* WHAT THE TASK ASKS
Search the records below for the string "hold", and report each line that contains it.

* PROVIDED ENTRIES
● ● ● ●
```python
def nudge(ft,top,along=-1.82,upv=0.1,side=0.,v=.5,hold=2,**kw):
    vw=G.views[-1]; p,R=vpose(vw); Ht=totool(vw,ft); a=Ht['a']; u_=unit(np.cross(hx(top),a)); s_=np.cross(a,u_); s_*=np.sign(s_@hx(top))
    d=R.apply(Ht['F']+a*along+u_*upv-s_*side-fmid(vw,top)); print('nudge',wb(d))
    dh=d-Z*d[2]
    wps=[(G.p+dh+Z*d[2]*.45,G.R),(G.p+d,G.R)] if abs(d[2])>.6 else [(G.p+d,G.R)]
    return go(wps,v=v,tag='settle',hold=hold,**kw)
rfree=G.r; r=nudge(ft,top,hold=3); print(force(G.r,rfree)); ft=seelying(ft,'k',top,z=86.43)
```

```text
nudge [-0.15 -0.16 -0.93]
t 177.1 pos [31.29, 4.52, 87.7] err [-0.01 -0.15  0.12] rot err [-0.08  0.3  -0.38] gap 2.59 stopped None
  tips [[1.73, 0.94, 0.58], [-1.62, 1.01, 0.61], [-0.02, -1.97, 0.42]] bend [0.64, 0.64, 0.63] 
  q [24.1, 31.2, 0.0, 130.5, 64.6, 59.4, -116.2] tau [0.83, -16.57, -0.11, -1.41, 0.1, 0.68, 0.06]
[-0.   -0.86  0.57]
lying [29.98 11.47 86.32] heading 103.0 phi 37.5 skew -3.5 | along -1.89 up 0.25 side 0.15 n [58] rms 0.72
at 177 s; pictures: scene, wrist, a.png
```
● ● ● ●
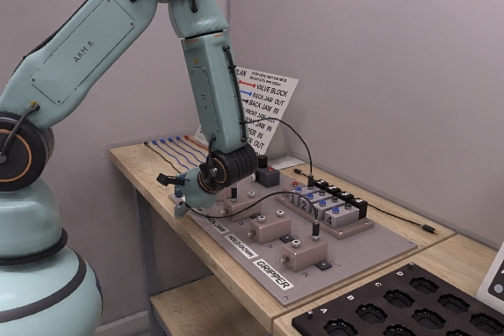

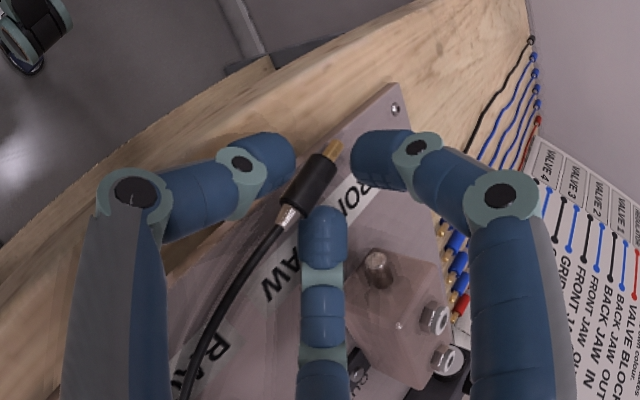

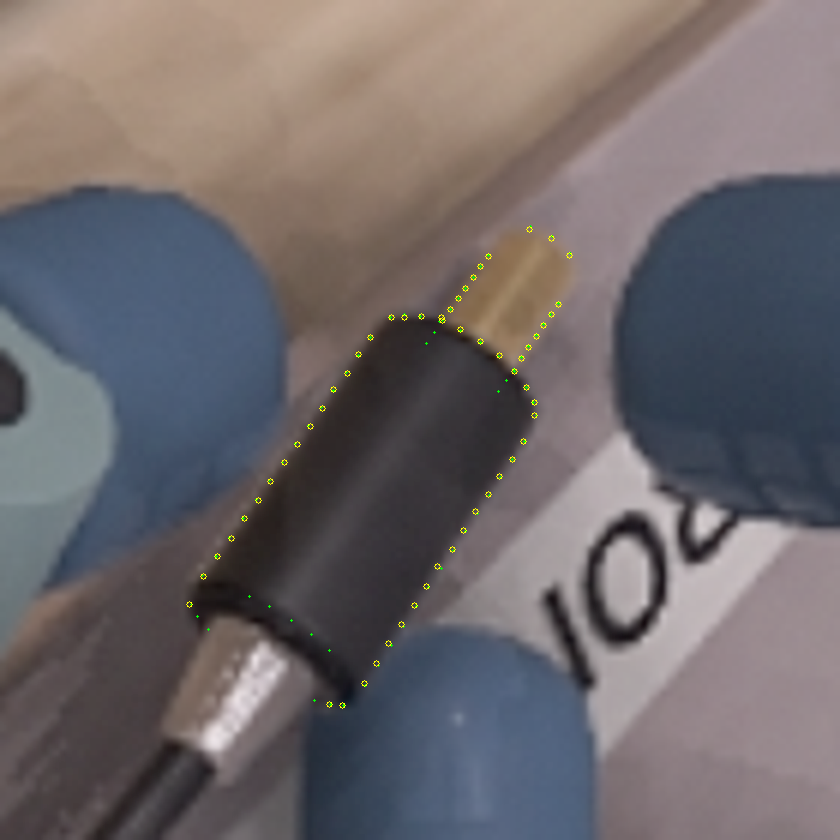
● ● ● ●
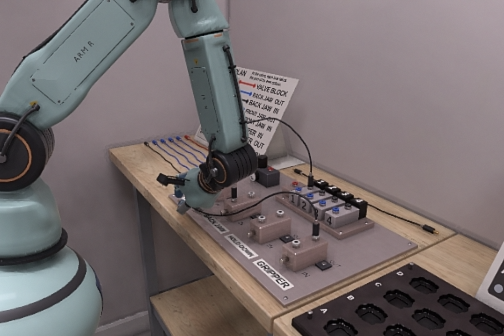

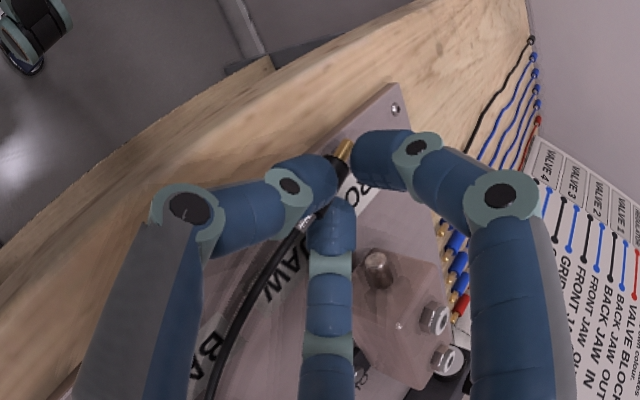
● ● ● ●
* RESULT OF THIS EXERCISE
def nudge(ft,top,along=-1.82,upv=0.1,side=0.,v=.5,hold=2,**kw):
    return go(wps,v=v,tag='settle',hold=hold,**kw)
rfree=G.r; r=nudge(ft,top,hold=3); print(force(G.r,rfree)); ft=seelying(ft,'k',top,z=86.43)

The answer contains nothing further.